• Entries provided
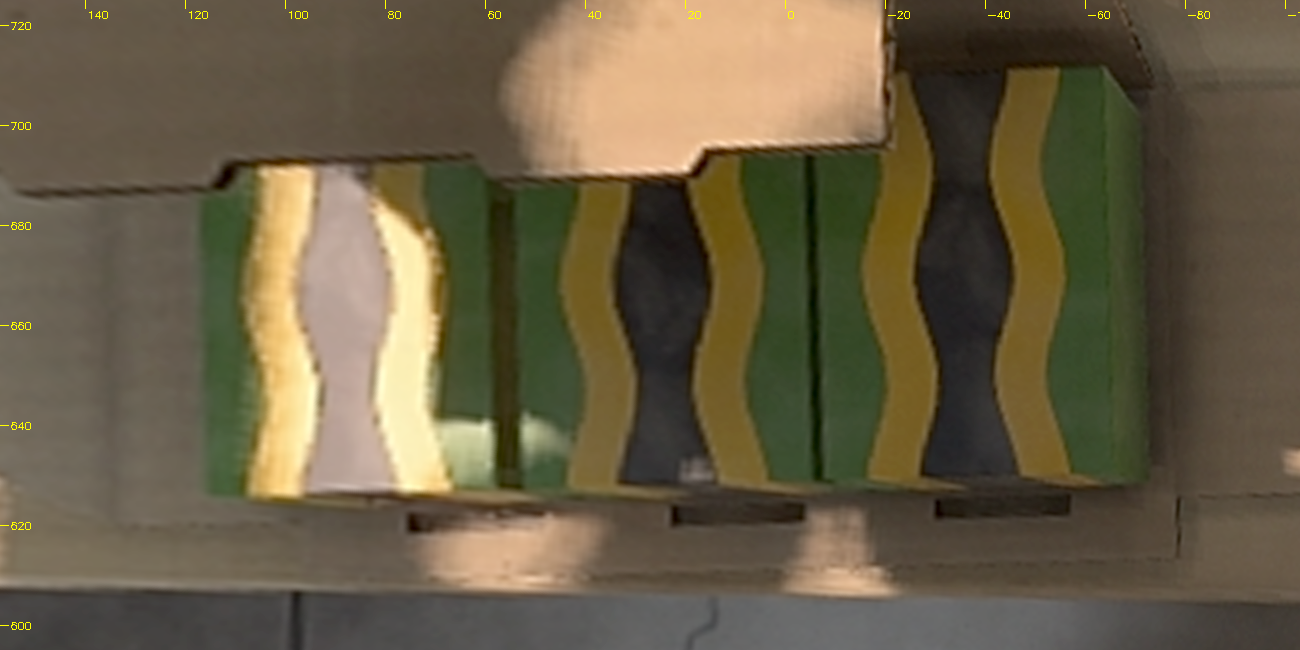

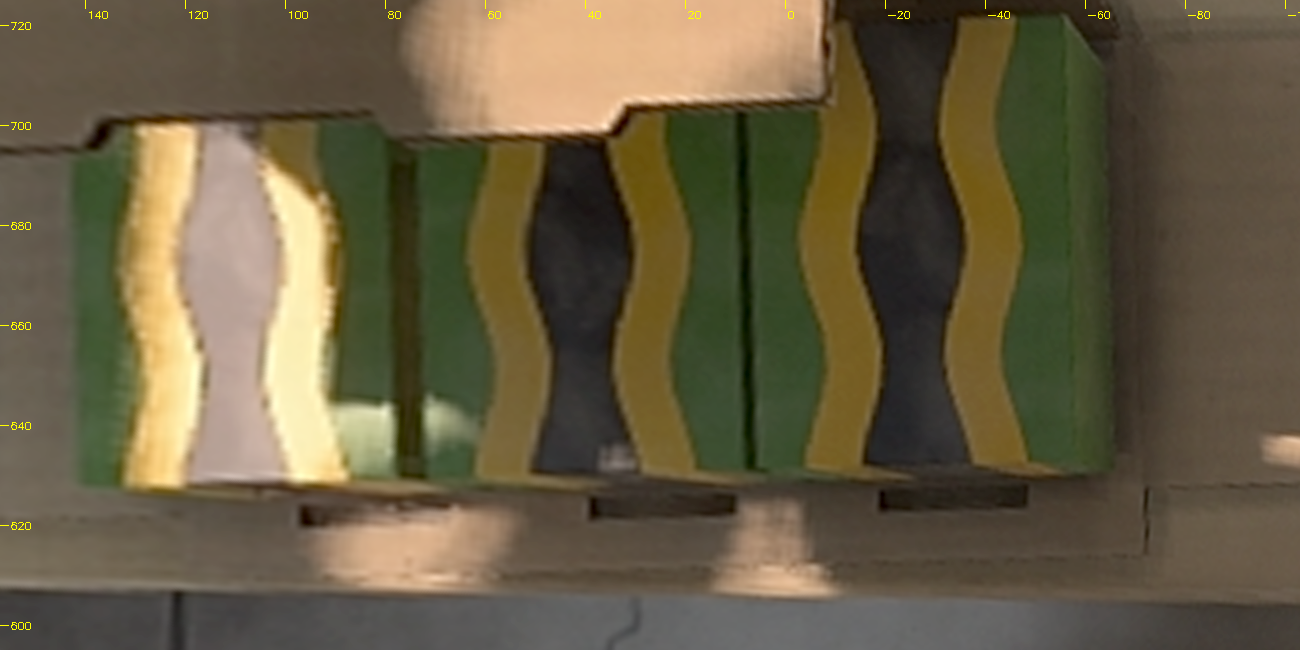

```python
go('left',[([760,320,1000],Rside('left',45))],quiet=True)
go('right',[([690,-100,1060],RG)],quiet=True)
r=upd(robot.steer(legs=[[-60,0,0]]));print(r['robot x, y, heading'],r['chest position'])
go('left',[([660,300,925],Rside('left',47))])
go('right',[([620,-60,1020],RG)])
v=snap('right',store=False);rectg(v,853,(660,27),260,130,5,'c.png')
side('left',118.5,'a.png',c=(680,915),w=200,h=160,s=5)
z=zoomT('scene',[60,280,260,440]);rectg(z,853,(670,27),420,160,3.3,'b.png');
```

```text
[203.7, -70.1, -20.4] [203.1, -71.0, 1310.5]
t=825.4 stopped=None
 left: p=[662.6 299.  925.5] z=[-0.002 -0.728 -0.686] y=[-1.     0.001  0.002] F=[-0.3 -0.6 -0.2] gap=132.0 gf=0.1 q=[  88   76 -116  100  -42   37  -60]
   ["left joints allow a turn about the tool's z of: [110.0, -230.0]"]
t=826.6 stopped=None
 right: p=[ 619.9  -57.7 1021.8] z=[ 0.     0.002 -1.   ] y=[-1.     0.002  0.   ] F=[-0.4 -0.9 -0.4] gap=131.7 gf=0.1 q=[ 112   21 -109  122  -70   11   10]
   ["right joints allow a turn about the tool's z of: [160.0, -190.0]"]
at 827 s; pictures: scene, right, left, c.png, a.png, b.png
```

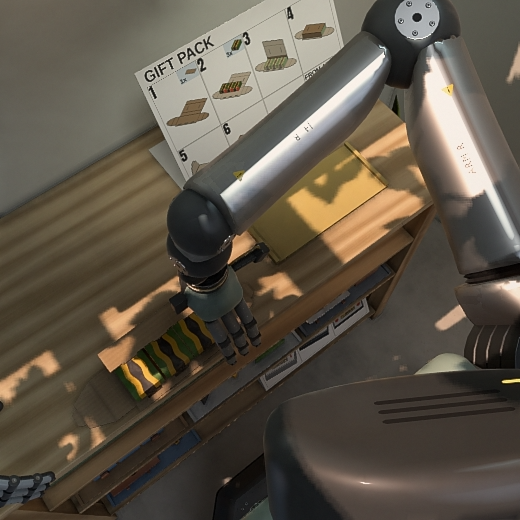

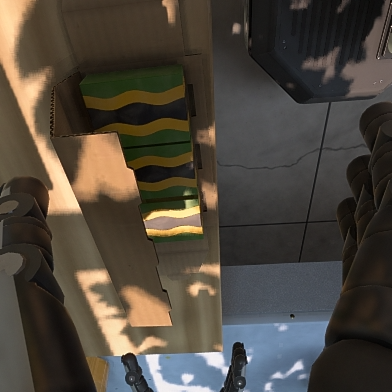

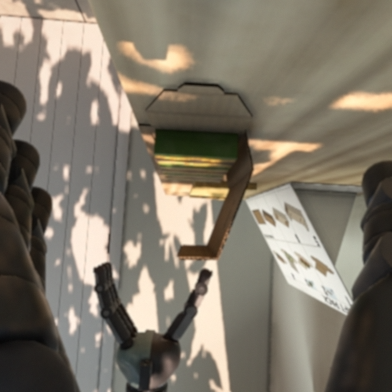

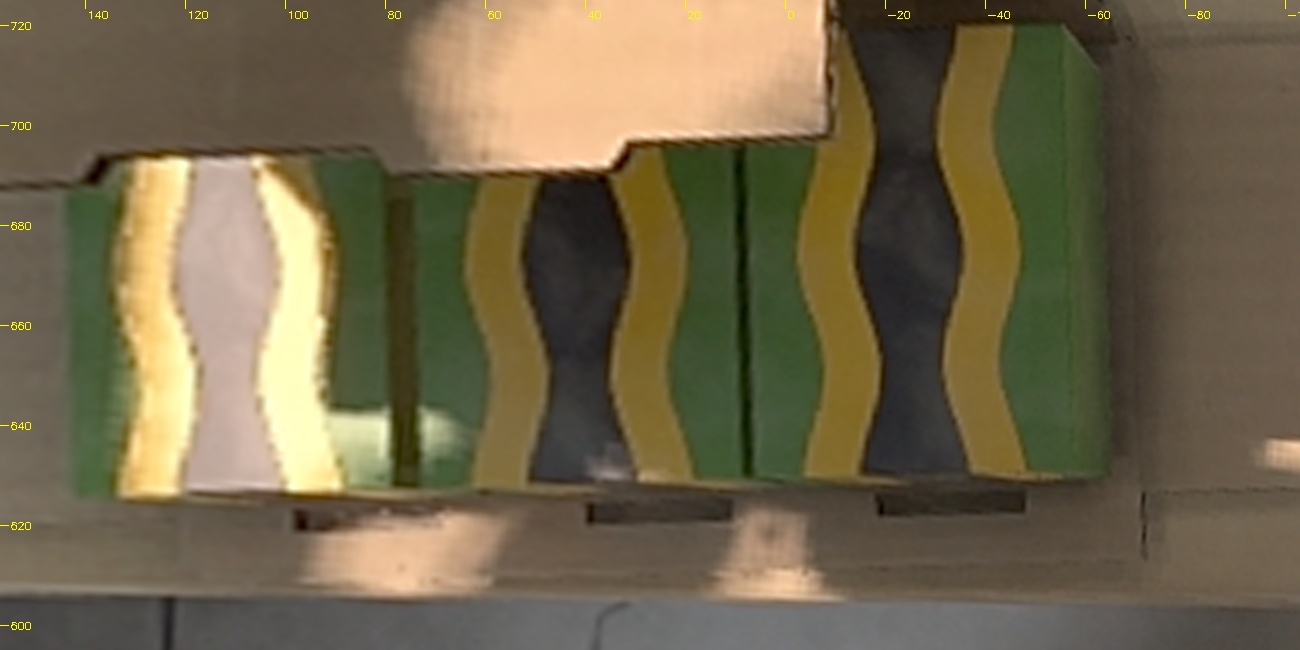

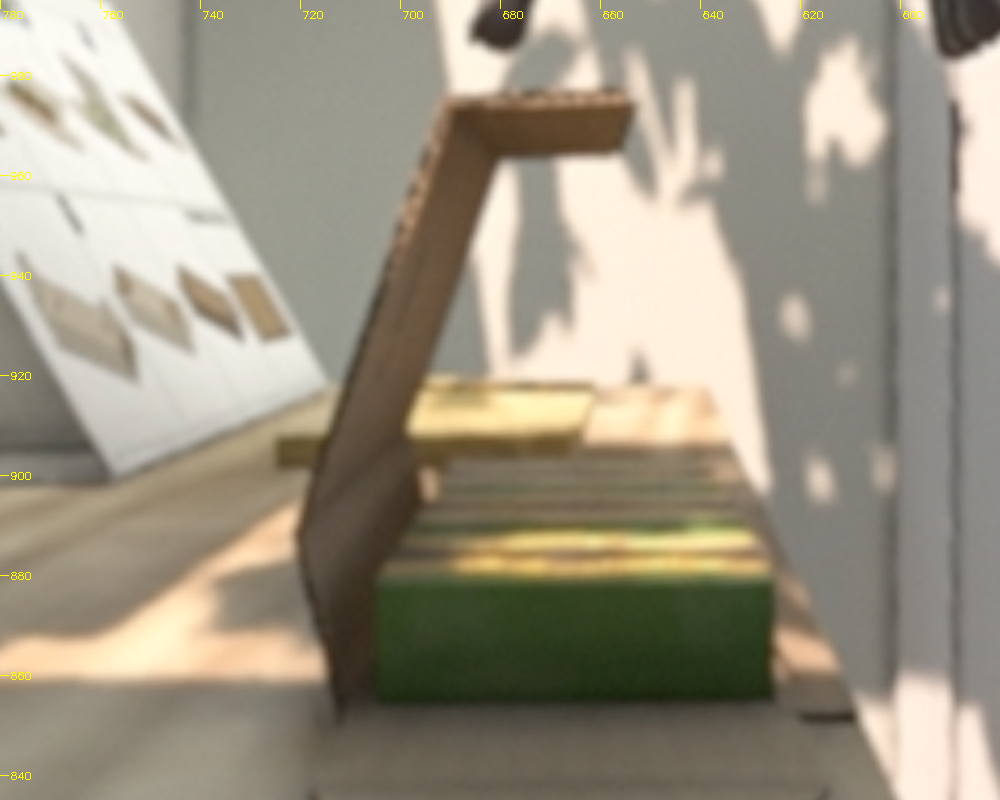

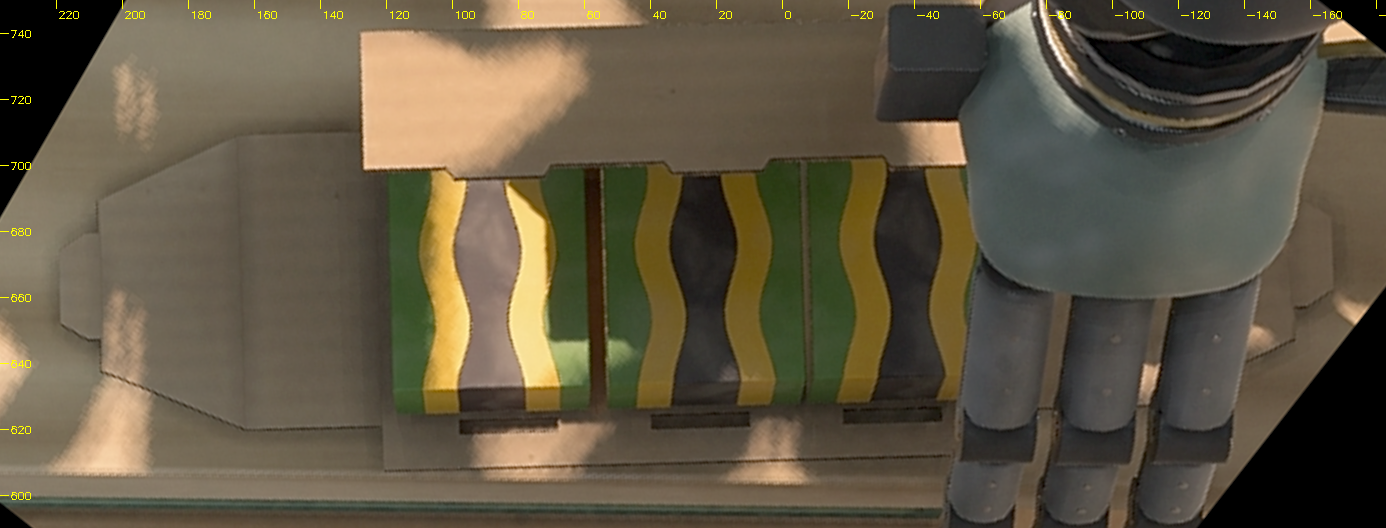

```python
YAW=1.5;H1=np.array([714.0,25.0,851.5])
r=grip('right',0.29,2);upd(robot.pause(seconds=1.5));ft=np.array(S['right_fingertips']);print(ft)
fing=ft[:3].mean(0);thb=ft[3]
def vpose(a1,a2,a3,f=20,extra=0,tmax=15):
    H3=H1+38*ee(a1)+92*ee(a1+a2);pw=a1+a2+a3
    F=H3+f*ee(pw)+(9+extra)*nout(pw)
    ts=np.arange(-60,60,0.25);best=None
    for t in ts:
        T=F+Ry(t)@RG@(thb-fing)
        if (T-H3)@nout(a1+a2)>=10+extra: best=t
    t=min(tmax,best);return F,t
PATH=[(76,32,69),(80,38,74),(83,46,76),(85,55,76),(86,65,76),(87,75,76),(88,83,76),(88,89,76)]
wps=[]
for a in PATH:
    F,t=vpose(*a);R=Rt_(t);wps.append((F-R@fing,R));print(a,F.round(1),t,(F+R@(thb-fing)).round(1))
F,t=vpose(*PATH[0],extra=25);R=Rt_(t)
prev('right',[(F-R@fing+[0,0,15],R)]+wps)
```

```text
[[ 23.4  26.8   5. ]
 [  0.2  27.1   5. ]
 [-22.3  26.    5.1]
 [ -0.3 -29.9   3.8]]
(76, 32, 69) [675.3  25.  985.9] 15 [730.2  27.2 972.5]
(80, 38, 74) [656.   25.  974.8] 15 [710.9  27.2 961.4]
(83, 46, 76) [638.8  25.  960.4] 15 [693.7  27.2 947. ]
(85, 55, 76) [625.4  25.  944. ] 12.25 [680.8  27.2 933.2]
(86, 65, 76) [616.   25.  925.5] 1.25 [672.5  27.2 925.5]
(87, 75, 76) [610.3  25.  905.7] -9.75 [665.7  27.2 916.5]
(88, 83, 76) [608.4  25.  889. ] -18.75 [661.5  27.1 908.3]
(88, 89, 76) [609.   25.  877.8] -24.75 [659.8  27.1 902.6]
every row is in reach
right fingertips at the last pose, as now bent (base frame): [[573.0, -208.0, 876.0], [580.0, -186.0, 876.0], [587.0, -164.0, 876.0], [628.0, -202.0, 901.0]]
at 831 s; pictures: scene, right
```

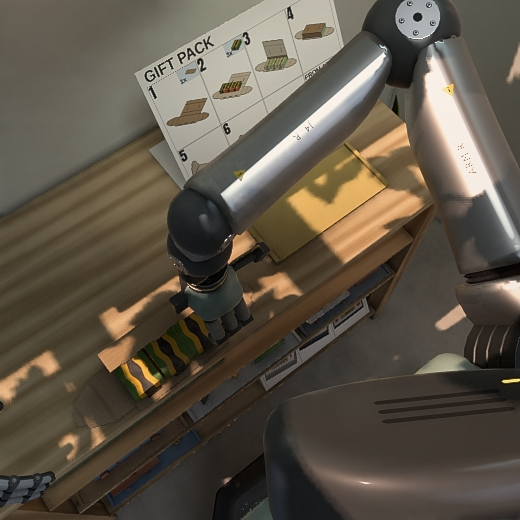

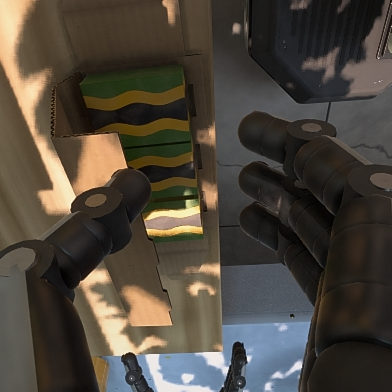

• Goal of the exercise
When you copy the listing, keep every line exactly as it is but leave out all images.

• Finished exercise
```python
go('left',[([760,320,1000],Rside('left',45))],quiet=True)
go('right',[([690,-100,1060],RG)],quiet=True)
r=upd(robot.steer(legs=[[-60,0,0]]));print(r['robot x, y, heading'],r['chest position'])
go('left',[([660,300,925],Rside('left',47))])
go('right',[([620,-60,1020],RG)])
v=snap('right',store=False);rectg(v,853,(660,27),260,130,5,'c.png')
side('left',118.5,'a.png',c=(680,915),w=200,h=160,s=5)
z=zoomT('scene',[60,280,260,440]);rectg(z,853,(670,27),420,160,3.3,'b.png');
```

```text
[203.7, -70.1, -20.4] [203.1, -71.0, 1310.5]
t=825.4 stopped=None
 left: p=[662.6 299.  925.5] z=[-0.002 -0.728 -0.686] y=[-1.     0.001  0.002] F=[-0.3 -0.6 -0.2] gap=132.0 gf=0.1 q=[  88   76 -116  100  -42   37  -60]
   ["left joints allow a turn about the tool's z of: [110.0, -230.0]"]
t=826.6 stopped=None
 right: p=[ 619.9  -57.7 1021.8] z=[ 0.     0.002 -1.   ] y=[-1.     0.002  0.   ] F=[-0.4 -0.9 -0.4] gap=131.7 gf=0.1 q=[ 112   21 -109  122  -70   11   10]
   ["right joints allow a turn about the tool's z of: [160.0, -190.0]"]
at 827 s; pictures: scene, right, left, c.png, a.png, b.png
```







```python
YAW=1.5;H1=np.array([714.0,25.0,851.5])
r=grip('right',0.29,2);upd(robot.pause(seconds=1.5));ft=np.array(S['right_fingertips']);print(ft)
fing=ft[:3].mean(0);thb=ft[3]
def vpose(a1,a2,a3,f=20,extra=0,tmax=15):
    H3=H1+38*ee(a1)+92*ee(a1+a2);pw=a1+a2+a3
    F=H3+f*ee(pw)+(9+extra)*nout(pw)
    ts=np.arange(-60,60,0.25);best=None
    for t in ts:
        T=F+Ry(t)@RG@(thb-fing)
        if (T-H3)@nout(a1+a2)>=10+extra: best=t
    t=min(tmax,best);return F,t
PATH=[(76,32,69),(80,38,74),(83,46,76),(85,55,76),(86,65,76),(87,75,76),(88,83,76),(88,89,76)]
wps=[]
for a in PATH:
    F,t=vpose(*a);R=Rt_(t);wps.append((F-R@fing,R));print(a,F.round(1),t,(F+R@(thb-fing)).round(1))
F,t=vpose(*PATH[0],extra=25);R=Rt_(t)
prev('right',[(F-R@fing+[0,0,15],R)]+wps)
```

```text
[[ 23.4  26.8   5. ]
 [  0.2  27.1   5. ]
 [-22.3  26.    5.1]
 [ -0.3 -29.9   3.8]]
(76, 32, 69) [675.3  25.  985.9] 15 [730.2  27.2 972.5]
(80, 38, 74) [656.   25.  974.8] 15 [710.9  27.2 961.4]
(83, 46, 76) [638.8  25.  960.4] 15 [693.7  27.2 947. ]
(85, 55, 76) [625.4  25.  944. ] 12.25 [680.8  27.2 933.2]
(86, 65, 76) [616.   25.  925.5] 1.25 [672.5  27.2 925.5]
(87, 75, 76) [610.3  25.  905.7] -9.75 [665.7  27.2 916.5]
(88, 83, 76) [608.4  25.  889. ] -18.75 [661.5  27.1 908.3]
(88, 89, 76) [609.   25.  877.8] -24.75 [659.8  27.1 902.6]
every row is in reach
right fingertips at the last pose, as now bent (base frame): [[573.0, -208.0, 876.0], [580.0, -186.0, 876.0], [587.0, -164.0, 876.0], [628.0, -202.0, 901.0]]
at 831 s; pictures: scene, right
```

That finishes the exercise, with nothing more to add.